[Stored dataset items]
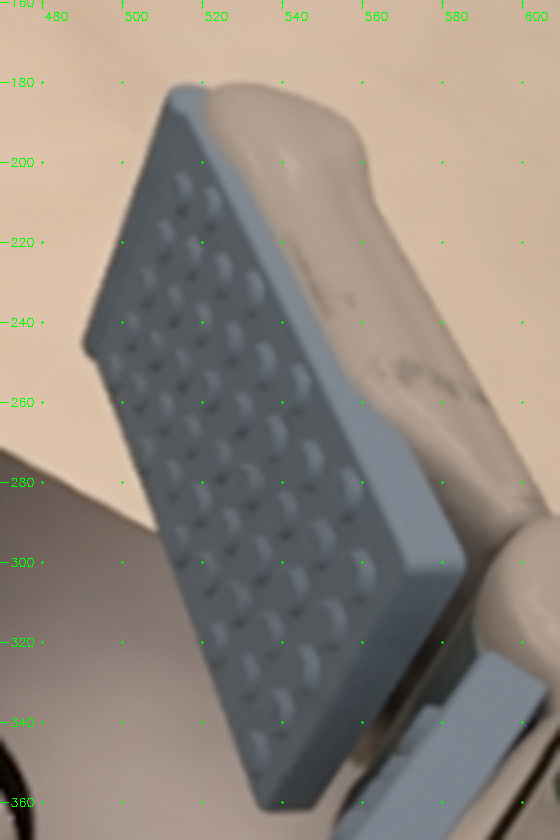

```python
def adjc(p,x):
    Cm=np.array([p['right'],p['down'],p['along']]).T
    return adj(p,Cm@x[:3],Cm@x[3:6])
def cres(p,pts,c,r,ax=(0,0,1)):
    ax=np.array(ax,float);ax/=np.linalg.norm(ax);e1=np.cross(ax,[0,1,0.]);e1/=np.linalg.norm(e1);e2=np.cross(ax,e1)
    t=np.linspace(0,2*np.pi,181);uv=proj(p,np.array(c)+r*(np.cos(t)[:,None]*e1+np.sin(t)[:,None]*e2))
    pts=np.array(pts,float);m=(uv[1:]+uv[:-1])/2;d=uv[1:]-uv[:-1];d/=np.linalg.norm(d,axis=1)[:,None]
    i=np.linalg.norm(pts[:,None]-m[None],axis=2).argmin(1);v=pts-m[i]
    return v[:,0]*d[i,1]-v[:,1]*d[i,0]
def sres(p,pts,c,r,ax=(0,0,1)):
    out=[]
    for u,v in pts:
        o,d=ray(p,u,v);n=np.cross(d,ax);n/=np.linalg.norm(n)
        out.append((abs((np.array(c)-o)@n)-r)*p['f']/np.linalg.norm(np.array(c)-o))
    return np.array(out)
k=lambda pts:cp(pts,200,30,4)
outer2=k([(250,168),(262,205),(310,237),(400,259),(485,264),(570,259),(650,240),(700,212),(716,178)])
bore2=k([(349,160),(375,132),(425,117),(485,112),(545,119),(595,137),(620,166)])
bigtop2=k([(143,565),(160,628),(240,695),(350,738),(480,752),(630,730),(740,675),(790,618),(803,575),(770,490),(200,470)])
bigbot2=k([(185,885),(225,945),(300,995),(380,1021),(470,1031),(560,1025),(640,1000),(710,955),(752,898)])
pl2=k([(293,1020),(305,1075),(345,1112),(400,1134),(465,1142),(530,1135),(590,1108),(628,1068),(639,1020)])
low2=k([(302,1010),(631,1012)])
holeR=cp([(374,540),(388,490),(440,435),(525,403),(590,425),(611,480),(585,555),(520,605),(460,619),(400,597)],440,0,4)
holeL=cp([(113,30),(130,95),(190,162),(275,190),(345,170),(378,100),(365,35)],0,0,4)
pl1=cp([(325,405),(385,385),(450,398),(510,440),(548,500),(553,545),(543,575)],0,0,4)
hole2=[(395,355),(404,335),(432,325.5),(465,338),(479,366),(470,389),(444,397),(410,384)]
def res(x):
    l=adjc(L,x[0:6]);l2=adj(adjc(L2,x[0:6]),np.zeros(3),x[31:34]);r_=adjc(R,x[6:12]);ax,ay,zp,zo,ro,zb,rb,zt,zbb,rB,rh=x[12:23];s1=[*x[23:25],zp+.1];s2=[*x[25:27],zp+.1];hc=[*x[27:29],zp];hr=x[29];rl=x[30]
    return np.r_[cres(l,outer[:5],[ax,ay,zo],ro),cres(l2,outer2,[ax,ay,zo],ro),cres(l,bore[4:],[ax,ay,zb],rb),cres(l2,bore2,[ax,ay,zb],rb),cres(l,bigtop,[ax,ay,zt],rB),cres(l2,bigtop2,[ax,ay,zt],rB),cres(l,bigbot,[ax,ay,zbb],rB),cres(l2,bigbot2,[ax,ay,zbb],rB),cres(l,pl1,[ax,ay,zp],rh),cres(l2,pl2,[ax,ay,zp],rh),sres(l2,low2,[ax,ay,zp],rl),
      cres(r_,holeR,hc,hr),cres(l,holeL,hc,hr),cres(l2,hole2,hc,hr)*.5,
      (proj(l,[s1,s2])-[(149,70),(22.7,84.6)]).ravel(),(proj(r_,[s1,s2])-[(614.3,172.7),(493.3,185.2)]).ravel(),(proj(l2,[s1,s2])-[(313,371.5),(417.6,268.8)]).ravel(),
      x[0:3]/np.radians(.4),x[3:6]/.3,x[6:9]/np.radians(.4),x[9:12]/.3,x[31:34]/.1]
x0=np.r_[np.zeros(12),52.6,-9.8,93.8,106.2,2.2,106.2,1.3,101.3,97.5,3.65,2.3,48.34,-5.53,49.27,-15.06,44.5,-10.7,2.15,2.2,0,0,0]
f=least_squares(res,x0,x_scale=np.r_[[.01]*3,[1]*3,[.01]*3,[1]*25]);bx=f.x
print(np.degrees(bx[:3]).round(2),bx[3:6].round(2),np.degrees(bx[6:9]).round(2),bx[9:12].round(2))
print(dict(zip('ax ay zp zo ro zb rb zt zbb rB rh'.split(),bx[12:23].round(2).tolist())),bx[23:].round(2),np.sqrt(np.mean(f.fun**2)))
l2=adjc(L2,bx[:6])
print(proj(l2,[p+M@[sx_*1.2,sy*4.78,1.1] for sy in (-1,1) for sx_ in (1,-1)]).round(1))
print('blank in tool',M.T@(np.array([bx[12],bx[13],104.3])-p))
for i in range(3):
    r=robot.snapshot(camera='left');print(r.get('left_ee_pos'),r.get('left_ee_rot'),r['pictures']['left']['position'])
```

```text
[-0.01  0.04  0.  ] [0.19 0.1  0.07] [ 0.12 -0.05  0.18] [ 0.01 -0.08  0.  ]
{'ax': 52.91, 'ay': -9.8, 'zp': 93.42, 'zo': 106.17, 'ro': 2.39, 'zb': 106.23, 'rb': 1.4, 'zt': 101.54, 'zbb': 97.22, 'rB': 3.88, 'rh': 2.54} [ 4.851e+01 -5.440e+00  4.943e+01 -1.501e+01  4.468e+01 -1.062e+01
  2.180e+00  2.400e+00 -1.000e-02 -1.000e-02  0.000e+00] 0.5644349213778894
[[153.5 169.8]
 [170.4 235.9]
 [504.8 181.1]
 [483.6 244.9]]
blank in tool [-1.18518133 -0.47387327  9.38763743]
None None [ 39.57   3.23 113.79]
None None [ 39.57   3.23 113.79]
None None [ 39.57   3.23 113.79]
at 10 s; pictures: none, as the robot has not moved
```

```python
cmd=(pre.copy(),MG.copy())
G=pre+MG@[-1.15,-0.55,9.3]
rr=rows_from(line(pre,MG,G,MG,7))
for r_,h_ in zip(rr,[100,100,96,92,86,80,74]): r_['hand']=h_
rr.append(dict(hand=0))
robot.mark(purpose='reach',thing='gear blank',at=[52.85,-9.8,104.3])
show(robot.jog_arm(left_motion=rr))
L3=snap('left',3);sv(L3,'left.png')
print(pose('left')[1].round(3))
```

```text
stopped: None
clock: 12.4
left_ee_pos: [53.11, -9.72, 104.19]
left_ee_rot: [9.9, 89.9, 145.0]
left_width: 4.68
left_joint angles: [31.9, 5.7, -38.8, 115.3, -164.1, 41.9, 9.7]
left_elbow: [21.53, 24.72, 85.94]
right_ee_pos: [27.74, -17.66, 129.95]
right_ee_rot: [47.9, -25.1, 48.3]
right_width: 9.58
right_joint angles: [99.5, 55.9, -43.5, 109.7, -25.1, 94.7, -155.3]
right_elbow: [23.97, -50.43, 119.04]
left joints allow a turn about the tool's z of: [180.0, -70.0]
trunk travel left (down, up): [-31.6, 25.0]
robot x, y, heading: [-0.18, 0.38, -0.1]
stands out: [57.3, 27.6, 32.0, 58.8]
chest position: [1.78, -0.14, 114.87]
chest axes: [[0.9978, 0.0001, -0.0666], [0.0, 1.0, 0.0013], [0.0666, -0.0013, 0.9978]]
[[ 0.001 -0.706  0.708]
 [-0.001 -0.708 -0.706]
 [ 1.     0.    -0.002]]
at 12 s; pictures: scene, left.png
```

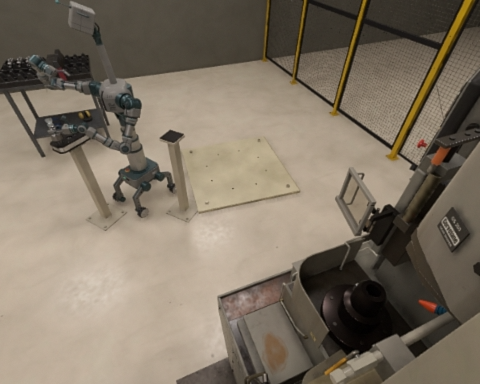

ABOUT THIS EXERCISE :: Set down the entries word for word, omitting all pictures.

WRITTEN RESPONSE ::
```python
def adjc(p,x):
    Cm=np.array([p['right'],p['down'],p['along']]).T
    return adj(p,Cm@x[:3],Cm@x[3:6])
def cres(p,pts,c,r,ax=(0,0,1)):
    ax=np.array(ax,float);ax/=np.linalg.norm(ax);e1=np.cross(ax,[0,1,0.]);e1/=np.linalg.norm(e1);e2=np.cross(ax,e1)
    t=np.linspace(0,2*np.pi,181);uv=proj(p,np.array(c)+r*(np.cos(t)[:,None]*e1+np.sin(t)[:,None]*e2))
    pts=np.array(pts,float);m=(uv[1:]+uv[:-1])/2;d=uv[1:]-uv[:-1];d/=np.linalg.norm(d,axis=1)[:,None]
    i=np.linalg.norm(pts[:,None]-m[None],axis=2).argmin(1);v=pts-m[i]
    return v[:,0]*d[i,1]-v[:,1]*d[i,0]
def sres(p,pts,c,r,ax=(0,0,1)):
    out=[]
    for u,v in pts:
        o,d=ray(p,u,v);n=np.cross(d,ax);n/=np.linalg.norm(n)
        out.append((abs((np.array(c)-o)@n)-r)*p['f']/np.linalg.norm(np.array(c)-o))
    return np.array(out)
k=lambda pts:cp(pts,200,30,4)
outer2=k([(250,168),(262,205),(310,237),(400,259),(485,264),(570,259),(650,240),(700,212),(716,178)])
bore2=k([(349,160),(375,132),(425,117),(485,112),(545,119),(595,137),(620,166)])
bigtop2=k([(143,565),(160,628),(240,695),(350,738),(480,752),(630,730),(740,675),(790,618),(803,575),(770,490),(200,470)])
bigbot2=k([(185,885),(225,945),(300,995),(380,1021),(470,1031),(560,1025),(640,1000),(710,955),(752,898)])
pl2=k([(293,1020),(305,1075),(345,1112),(400,1134),(465,1142),(530,1135),(590,1108),(628,1068),(639,1020)])
low2=k([(302,1010),(631,1012)])
holeR=cp([(374,540),(388,490),(440,435),(525,403),(590,425),(611,480),(585,555),(520,605),(460,619),(400,597)],440,0,4)
holeL=cp([(113,30),(130,95),(190,162),(275,190),(345,170),(378,100),(365,35)],0,0,4)
pl1=cp([(325,405),(385,385),(450,398),(510,440),(548,500),(553,545),(543,575)],0,0,4)
hole2=[(395,355),(404,335),(432,325.5),(465,338),(479,366),(470,389),(444,397),(410,384)]
def res(x):
    l=adjc(L,x[0:6]);l2=adj(adjc(L2,x[0:6]),np.zeros(3),x[31:34]);r_=adjc(R,x[6:12]);ax,ay,zp,zo,ro,zb,rb,zt,zbb,rB,rh=x[12:23];s1=[*x[23:25],zp+.1];s2=[*x[25:27],zp+.1];hc=[*x[27:29],zp];hr=x[29];rl=x[30]
    return np.r_[cres(l,outer[:5],[ax,ay,zo],ro),cres(l2,outer2,[ax,ay,zo],ro),cres(l,bore[4:],[ax,ay,zb],rb),cres(l2,bore2,[ax,ay,zb],rb),cres(l,bigtop,[ax,ay,zt],rB),cres(l2,bigtop2,[ax,ay,zt],rB),cres(l,bigbot,[ax,ay,zbb],rB),cres(l2,bigbot2,[ax,ay,zbb],rB),cres(l,pl1,[ax,ay,zp],rh),cres(l2,pl2,[ax,ay,zp],rh),sres(l2,low2,[ax,ay,zp],rl),
      cres(r_,holeR,hc,hr),cres(l,holeL,hc,hr),cres(l2,hole2,hc,hr)*.5,
      (proj(l,[s1,s2])-[(149,70),(22.7,84.6)]).ravel(),(proj(r_,[s1,s2])-[(614.3,172.7),(493.3,185.2)]).ravel(),(proj(l2,[s1,s2])-[(313,371.5),(417.6,268.8)]).ravel(),
      x[0:3]/np.radians(.4),x[3:6]/.3,x[6:9]/np.radians(.4),x[9:12]/.3,x[31:34]/.1]
x0=np.r_[np.zeros(12),52.6,-9.8,93.8,106.2,2.2,106.2,1.3,101.3,97.5,3.65,2.3,48.34,-5.53,49.27,-15.06,44.5,-10.7,2.15,2.2,0,0,0]
f=least_squares(res,x0,x_scale=np.r_[[.01]*3,[1]*3,[.01]*3,[1]*25]);bx=f.x
print(np.degrees(bx[:3]).round(2),bx[3:6].round(2),np.degrees(bx[6:9]).round(2),bx[9:12].round(2))
print(dict(zip('ax ay zp zo ro zb rb zt zbb rB rh'.split(),bx[12:23].round(2).tolist())),bx[23:].round(2),np.sqrt(np.mean(f.fun**2)))
l2=adjc(L2,bx[:6])
print(proj(l2,[p+M@[sx_*1.2,sy*4.78,1.1] for sy in (-1,1) for sx_ in (1,-1)]).round(1))
print('blank in tool',M.T@(np.array([bx[12],bx[13],104.3])-p))
for i in range(3):
    r=robot.snapshot(camera='left');print(r.get('left_ee_pos'),r.get('left_ee_rot'),r['pictures']['left']['position'])
```

```text
[-0.01  0.04  0.  ] [0.19 0.1  0.07] [ 0.12 -0.05  0.18] [ 0.01 -0.08  0.  ]
{'ax': 52.91, 'ay': -9.8, 'zp': 93.42, 'zo': 106.17, 'ro': 2.39, 'zb': 106.23, 'rb': 1.4, 'zt': 101.54, 'zbb': 97.22, 'rB': 3.88, 'rh': 2.54} [ 4.851e+01 -5.440e+00  4.943e+01 -1.501e+01  4.468e+01 -1.062e+01
  2.180e+00  2.400e+00 -1.000e-02 -1.000e-02  0.000e+00] 0.5644349213778894
[[153.5 169.8]
 [170.4 235.9]
 [504.8 181.1]
 [483.6 244.9]]
blank in tool [-1.18518133 -0.47387327  9.38763743]
None None [ 39.57   3.23 113.79]
None None [ 39.57   3.23 113.79]
None None [ 39.57   3.23 113.79]
at 10 s; pictures: none, as the robot has not moved
```

```python
cmd=(pre.copy(),MG.copy())
G=pre+MG@[-1.15,-0.55,9.3]
rr=rows_from(line(pre,MG,G,MG,7))
for r_,h_ in zip(rr,[100,100,96,92,86,80,74]): r_['hand']=h_
rr.append(dict(hand=0))
robot.mark(purpose='reach',thing='gear blank',at=[52.85,-9.8,104.3])
show(robot.jog_arm(left_motion=rr))
L3=snap('left',3);sv(L3,'left.png')
print(pose('left')[1].round(3))
```

```text
stopped: None
clock: 12.4
left_ee_pos: [53.11, -9.72, 104.19]
left_ee_rot: [9.9, 89.9, 145.0]
left_width: 4.68
left_joint angles: [31.9, 5.7, -38.8, 115.3, -164.1, 41.9, 9.7]
left_elbow: [21.53, 24.72, 85.94]
right_ee_pos: [27.74, -17.66, 129.95]
right_ee_rot: [47.9, -25.1, 48.3]
right_width: 9.58
right_joint angles: [99.5, 55.9, -43.5, 109.7, -25.1, 94.7, -155.3]
right_elbow: [23.97, -50.43, 119.04]
left joints allow a turn about the tool's z of: [180.0, -70.0]
trunk travel left (down, up): [-31.6, 25.0]
robot x, y, heading: [-0.18, 0.38, -0.1]
stands out: [57.3, 27.6, 32.0, 58.8]
chest position: [1.78, -0.14, 114.87]
chest axes: [[0.9978, 0.0001, -0.0666], [0.0, 1.0, 0.0013], [0.0666, -0.0013, 0.9978]]
[[ 0.001 -0.706  0.708]
 [-0.001 -0.708 -0.706]
 [ 1.     0.    -0.002]]
at 12 s; pictures: scene, left.png
```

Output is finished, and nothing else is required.